Bezzasadna interwencja
Bezmyślne zachowanie 19-letniej mieszkanki Zawiercia, wywołało niepotrzebne czynności służb mundurowych. Kobieta dodzwoniła się na numer alarmowy 112, informując, że została ugodzona nożem. Kiedy policjanci namierzyli zgłaszającą, okazało się, że nic jej nie jest. Potrzebowała tylko, aby ktoś podwiózł ją do domu, gdyż pokłóciła się z chłopakiem...

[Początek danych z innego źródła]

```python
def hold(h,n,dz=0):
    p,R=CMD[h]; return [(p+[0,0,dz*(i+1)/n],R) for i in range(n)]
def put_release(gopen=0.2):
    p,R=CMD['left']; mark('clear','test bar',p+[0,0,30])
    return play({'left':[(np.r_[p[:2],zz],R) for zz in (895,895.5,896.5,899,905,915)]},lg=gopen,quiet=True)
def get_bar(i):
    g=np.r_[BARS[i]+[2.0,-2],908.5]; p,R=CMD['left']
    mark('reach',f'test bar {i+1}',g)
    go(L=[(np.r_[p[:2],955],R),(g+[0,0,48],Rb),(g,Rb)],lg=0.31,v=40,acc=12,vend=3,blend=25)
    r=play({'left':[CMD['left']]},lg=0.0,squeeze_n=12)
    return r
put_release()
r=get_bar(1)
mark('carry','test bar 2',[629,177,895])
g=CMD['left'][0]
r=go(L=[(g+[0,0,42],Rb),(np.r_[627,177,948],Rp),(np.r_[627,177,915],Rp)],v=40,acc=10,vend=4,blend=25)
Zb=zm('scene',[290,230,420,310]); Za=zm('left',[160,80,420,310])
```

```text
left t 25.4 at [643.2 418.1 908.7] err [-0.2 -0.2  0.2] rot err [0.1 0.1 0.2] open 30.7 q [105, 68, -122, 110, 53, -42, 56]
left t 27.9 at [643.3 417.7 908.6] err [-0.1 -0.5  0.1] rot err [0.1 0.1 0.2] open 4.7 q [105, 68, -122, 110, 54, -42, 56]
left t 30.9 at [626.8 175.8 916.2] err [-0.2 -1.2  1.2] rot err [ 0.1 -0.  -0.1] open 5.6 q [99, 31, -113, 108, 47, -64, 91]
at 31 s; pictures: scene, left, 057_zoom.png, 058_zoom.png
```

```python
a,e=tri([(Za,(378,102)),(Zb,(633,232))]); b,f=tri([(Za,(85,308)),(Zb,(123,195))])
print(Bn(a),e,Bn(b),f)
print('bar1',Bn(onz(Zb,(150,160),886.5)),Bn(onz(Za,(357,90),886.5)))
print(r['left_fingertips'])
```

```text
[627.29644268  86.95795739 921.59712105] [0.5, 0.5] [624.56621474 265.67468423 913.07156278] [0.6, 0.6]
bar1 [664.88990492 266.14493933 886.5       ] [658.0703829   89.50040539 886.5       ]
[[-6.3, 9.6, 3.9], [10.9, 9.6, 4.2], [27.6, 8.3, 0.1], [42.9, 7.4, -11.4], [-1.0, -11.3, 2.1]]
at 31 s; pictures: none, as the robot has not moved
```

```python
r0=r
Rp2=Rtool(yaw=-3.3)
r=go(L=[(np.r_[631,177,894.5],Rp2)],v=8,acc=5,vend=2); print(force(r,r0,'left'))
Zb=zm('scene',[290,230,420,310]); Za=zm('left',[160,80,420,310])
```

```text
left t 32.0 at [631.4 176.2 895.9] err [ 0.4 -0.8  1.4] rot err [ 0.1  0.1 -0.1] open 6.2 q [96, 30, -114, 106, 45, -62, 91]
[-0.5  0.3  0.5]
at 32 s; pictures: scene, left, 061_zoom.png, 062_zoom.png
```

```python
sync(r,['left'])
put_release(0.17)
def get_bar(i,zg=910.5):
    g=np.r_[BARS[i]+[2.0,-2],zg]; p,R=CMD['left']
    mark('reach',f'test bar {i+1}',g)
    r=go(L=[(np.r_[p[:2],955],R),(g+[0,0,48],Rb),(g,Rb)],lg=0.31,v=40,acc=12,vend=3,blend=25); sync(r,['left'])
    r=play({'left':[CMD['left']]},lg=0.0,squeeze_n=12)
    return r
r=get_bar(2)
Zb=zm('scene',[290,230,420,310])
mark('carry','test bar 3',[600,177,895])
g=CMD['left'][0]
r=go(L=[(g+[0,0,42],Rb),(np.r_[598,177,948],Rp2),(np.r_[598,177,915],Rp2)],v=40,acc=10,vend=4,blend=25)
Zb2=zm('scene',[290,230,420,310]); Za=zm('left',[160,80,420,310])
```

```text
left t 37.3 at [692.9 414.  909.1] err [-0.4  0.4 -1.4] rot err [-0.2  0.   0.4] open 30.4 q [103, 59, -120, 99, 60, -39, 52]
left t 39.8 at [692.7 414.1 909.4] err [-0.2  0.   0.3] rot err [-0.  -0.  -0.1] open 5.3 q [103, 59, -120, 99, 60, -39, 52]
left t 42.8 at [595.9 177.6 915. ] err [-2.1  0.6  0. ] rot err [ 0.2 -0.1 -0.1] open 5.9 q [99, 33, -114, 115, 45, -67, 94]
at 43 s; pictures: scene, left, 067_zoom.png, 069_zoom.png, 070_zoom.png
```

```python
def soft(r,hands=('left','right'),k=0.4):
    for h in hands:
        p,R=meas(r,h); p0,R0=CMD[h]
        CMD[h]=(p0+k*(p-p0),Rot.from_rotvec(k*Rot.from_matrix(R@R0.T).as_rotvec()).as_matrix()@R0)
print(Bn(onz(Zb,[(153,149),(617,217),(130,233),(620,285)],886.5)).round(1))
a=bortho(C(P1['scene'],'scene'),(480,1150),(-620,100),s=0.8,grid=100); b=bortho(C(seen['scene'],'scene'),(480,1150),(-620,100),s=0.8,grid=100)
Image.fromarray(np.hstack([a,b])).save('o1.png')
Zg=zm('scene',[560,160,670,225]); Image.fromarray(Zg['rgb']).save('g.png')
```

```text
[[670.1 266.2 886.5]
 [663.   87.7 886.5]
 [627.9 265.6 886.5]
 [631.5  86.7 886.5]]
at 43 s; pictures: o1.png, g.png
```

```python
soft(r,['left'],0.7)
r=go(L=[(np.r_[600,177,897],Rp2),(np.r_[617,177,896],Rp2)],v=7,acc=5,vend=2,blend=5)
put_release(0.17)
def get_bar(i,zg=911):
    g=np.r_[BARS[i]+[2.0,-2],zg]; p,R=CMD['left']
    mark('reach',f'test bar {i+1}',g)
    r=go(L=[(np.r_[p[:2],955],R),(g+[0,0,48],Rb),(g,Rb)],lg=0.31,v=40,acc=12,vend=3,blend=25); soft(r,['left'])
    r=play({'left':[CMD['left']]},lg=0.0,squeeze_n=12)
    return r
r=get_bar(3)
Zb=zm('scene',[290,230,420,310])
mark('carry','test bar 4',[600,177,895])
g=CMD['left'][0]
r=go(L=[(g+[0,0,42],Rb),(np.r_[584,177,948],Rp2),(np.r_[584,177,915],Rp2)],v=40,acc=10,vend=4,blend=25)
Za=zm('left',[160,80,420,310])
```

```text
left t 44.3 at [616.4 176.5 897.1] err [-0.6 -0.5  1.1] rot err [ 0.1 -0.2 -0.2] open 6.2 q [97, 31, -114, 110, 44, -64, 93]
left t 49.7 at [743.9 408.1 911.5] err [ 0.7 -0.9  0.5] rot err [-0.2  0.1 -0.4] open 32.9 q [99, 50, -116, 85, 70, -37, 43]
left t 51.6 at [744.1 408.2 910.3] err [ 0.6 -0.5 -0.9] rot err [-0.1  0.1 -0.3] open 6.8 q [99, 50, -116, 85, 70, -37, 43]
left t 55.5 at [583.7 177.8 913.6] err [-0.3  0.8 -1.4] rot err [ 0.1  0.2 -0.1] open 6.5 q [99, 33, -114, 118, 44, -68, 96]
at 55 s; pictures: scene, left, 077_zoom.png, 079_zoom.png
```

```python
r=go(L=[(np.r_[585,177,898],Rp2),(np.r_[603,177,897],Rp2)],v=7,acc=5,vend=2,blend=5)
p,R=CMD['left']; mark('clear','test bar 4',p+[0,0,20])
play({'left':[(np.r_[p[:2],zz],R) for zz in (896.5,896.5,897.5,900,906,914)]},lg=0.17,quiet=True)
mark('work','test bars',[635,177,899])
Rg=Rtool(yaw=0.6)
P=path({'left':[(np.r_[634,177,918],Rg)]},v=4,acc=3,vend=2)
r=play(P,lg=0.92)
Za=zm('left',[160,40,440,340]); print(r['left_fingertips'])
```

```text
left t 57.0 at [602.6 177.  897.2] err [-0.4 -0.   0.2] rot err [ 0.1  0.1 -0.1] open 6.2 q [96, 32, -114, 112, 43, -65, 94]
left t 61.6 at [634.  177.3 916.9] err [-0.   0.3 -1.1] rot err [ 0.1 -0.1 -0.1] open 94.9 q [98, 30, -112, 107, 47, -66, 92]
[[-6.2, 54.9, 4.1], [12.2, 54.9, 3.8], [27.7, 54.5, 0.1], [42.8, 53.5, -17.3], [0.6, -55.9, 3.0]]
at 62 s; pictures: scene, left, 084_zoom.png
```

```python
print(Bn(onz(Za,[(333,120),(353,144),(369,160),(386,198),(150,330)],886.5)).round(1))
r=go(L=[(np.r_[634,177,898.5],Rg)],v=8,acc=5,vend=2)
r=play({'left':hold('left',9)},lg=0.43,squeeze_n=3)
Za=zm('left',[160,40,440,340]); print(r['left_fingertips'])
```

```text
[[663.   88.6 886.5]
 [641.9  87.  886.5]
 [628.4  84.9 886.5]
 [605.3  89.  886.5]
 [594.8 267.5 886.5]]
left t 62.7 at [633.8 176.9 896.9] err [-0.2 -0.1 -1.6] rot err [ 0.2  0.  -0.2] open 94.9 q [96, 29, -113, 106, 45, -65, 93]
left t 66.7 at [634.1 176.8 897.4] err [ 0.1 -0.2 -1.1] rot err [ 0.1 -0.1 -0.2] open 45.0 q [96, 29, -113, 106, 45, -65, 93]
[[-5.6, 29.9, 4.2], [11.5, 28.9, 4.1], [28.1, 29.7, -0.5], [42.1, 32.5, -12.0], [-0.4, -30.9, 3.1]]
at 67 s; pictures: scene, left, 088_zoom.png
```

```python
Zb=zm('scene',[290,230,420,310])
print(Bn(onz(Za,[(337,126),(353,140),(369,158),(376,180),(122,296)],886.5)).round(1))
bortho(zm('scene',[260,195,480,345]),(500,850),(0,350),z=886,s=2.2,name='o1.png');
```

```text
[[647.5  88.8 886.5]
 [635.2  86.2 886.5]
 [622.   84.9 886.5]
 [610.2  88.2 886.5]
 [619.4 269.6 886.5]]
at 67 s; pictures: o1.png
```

Około godziny 3.00 anonimowa kobieta, dodzwoniła się na numerr alarmowy 112 do Wojewódzkiego Centrum Powiadamiania Ratunkowego, informując, że została ugodzona nożem. Po czym rozłączyła się nie podając danych dotyczących swojej tożsamości, jak również miejsca zdarzenia. Informacja została przekazana do oficera dyżurnego myszkowskiej komendy, gdyż lokalizator wskazywał adres na terenie powiatu myszkowskiego. Mundurowi namierzyli zgłaszającą w jednym z domów w Żarkach. 19-letnia mieszkanka Zawiercia, oświadczyła policjantom, że nic jej się nie stało. Całe zdarzenie wymyśliła, gdyż potrzebowała jedynie, aby ktoś zawiózł ją do domu, bo pokłóciła się z chłopakiem. Za wywołanie niepotrzebnej czynności służb, fałszywą informacją lub wprowadzeniem w błąd w inny sposób, kodeks wykroczeń przewiduje karę grzywny do 1500 złotych. Sąd może też orzec nawiązkę do 1000 złotych.
Przypominamy również, że numery alarmowe służą do wzywania wszelkiego rodzaju pomocy i nie należy ich używać w nieuzasadnionych przypadkach. Dzwoniąc bez żadnej potrzeby, blokujesz linię telefoniczną osobie, która naprawdę może potrzebować natychmiastowej pomocy!